Jesus Cristo e o disco voador
Marcos Pires
Nerivan e Zenildo discutiam aos berros no café da manhã da padaria Bonfim. Era tanto barulho que a professora de natação da academia Prodígio (que fica bem longe) interrompeu a aula de hidroginástica e deu uma chegadinha na varanda da padaria para pedir aos dois que baixassem o volume porque os alunos não estavam conseguindo ouvir os apitos da mestra.
O tema da discussão? Nerivan sustentava que os homens são iguais na doença e na morte enquanto Zenildo apontava diferenças entre ricos e pobres, dizendo que os mais ricos, que dispõem de dinheiro para serem internados no Sírio Libanês, podem chegar até mortos no hospital, mas à conta da grana sobrevivem ao menos quinze dias. Naquela altura da discussão um dublê de rico quis dar sua opinião, porém foi cortado pelo Índio do gelo: “- Fica na tua, falso milionário, que teu dinheiro não aguenta o tratamento de um mês de câncer em São Paulo”.
Normalmente quando a situação chega a um nível desses eu interfiro porque nunca gostei de confusões. Ponderei que deveríamos conversar sobre assuntos mais religiosos e propus ingenuamente que eles se preparassem para a volta de Jesus Cristo.
Não poderia dar certo e não deu.
Do nada, um herege disse que se Jesus Cristo voltasse hoje e ao mesmo tempo pousasse aqui na terra um disco voador, o povo teria muito mais facilidade em acreditar no disco voador.
Olha só a provocação.
Num minuto todos falavam aos berros, uns xingando o autor da afirmação, outros apresentando os argumentos mais estapafúrdios possíveis para provar que ele estava errado enquanto um professor universitário tentava dar razão ao provocador, dizendo que já apareceram tantos picaretas querendo iludir a boa vontade dos cristãos que Jesus teria sim muito mais dificuldade de ser acreditado em sua volta do que um disco voador que aterrissasse aqui.

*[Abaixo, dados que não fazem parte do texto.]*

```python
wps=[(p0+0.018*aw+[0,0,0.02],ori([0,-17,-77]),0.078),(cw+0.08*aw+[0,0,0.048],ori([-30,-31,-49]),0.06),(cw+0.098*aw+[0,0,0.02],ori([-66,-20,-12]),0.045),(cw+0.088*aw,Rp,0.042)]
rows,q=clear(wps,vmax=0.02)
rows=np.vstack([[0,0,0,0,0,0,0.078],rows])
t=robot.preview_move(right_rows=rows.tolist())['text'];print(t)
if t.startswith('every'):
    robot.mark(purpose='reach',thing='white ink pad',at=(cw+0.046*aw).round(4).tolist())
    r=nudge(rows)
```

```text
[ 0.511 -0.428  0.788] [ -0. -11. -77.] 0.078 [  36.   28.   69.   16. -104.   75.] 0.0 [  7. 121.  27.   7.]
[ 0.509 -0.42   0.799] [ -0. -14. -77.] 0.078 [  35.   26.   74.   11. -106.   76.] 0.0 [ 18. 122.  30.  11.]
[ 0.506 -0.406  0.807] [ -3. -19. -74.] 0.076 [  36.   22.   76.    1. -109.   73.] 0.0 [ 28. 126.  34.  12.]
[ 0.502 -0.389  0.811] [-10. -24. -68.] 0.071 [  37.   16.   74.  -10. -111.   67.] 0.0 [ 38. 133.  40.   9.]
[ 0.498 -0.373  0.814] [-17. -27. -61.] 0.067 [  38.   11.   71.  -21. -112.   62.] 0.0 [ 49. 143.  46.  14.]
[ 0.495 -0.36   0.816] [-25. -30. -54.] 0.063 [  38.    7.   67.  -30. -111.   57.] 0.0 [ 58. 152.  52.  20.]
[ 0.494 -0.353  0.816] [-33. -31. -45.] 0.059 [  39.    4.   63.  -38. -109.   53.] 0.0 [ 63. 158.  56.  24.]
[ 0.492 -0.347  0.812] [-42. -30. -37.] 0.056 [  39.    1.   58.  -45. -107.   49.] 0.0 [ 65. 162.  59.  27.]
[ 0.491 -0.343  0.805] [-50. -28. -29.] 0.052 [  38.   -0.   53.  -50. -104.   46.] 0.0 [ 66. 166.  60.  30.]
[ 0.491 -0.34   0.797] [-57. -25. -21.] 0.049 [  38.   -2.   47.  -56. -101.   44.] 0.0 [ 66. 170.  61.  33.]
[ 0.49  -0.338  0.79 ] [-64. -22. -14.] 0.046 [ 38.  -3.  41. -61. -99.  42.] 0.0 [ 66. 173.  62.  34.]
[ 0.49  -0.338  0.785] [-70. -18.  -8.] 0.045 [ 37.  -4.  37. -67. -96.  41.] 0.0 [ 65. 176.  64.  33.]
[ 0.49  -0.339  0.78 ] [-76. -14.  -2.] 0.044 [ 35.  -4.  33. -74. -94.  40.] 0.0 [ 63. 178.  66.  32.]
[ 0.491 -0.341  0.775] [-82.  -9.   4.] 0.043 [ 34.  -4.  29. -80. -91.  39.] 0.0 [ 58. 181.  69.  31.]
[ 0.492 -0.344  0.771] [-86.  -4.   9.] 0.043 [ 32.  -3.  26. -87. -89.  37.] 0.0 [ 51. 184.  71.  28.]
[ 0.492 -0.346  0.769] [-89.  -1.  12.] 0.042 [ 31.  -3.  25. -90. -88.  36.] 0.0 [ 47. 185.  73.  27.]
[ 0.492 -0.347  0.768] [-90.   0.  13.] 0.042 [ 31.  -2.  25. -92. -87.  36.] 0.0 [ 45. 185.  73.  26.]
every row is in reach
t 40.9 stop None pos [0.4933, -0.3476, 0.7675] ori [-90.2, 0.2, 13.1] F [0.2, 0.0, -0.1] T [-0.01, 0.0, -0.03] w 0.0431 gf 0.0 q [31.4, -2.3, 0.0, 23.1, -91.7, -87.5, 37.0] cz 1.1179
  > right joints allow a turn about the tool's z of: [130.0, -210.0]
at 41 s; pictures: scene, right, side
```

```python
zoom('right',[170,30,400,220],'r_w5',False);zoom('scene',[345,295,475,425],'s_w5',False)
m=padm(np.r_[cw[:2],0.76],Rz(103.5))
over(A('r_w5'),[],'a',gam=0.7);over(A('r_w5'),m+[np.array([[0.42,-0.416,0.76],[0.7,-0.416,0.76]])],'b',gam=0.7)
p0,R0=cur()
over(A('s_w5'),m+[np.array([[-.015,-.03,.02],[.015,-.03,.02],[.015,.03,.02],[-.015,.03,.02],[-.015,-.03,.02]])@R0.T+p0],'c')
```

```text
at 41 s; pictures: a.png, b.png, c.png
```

Notei que no meio da discussão um único comensal permanecia calado. Pedi silêncio e perguntei ao empresário o que ele estava pensando: “- Dr. Marcos, se Jesus voltar muitos falsos religiosos vão se dar mal porque terão que devolver a grana que pedem em nome Dele aos incautos e gastam com eles mesmos. De outro lado me interessaria mais o disco voador porque eu colocaria uma oficina para fazer revisões e consertar discos voadores”. Pensei que era gozação, porém ao meu lado Luceninha segredou: “-Esse cara sabe tudo, foi professor de Toin do bitcoin. Bem capaz de pra semana já estar com a oficina montada e ainda conseguir um financiamento oficial ou incentivo da Sudene”.
Todo santo dia tenho que aguentar isso…ô inferno pra ter cão!